Emma is just as stubborn, trying to carve out a life as a divorced, single mother one-on-one, the best she can. Trying hard, but failing. That’s where a chance encounter with Murphy gets the plot rolling and those charms of Garner’s (and Field’s too) come shining through.
This film is a pair of comfortable old boots, worn and wrinkled but with a pair of soles (souls) with a lot of life left in ‘em. Some critics have said the film is too leisurely paced, taking nearly an hour before the dramatic tension begins with the entrance of Emma’s ex-husband Bobby, played by Brian Kerwin. This criticism, I feel, misses the point. It’s the naturally slow introduction to these characters that makes their eventual romance (Oh c’mon, it’s not a spoiler if it’s in the title!) sing true. Our slow discovery of what makes Emma and Murphy tick in the first half of the film matches their own slow revelation within.
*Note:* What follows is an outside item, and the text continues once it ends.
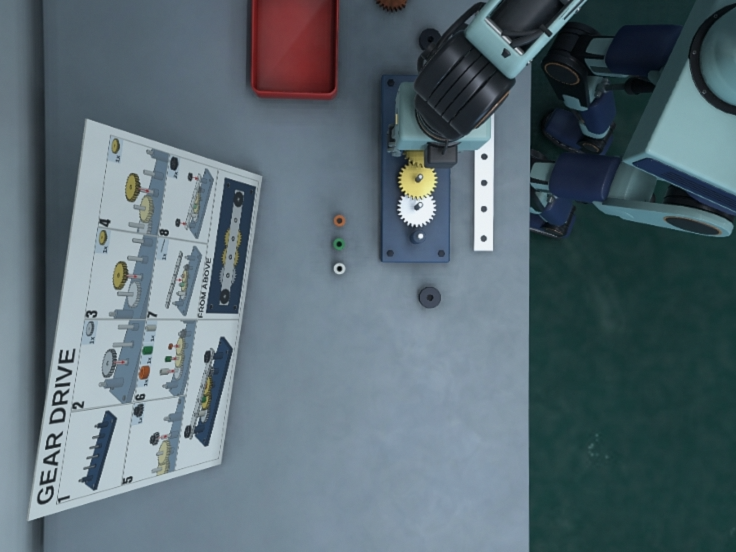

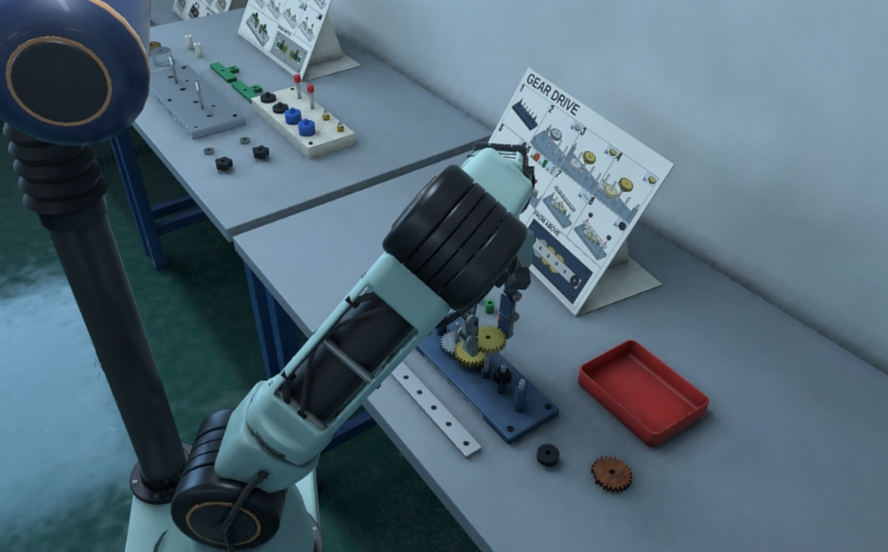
It’s this opportunity to “breathe” that makes these characters truly live.
I never thought I’d wind up singing the praises of a romantic comedy. This genre of film had never been anything I had ever felt interesting prior to 2013. But after seeing MURPHY’S ROMANCE three times in one week, I found myself wishing I could live in that film; hang out at the corner drugstore. Talk to Murphy. Be his friend. Ask his advice. It’s then that I realized that the best advice he could give, is the most simple, just “breathe.” And any day above ground is another day to get it right.
Available from Sony Pictures Home Entertainment.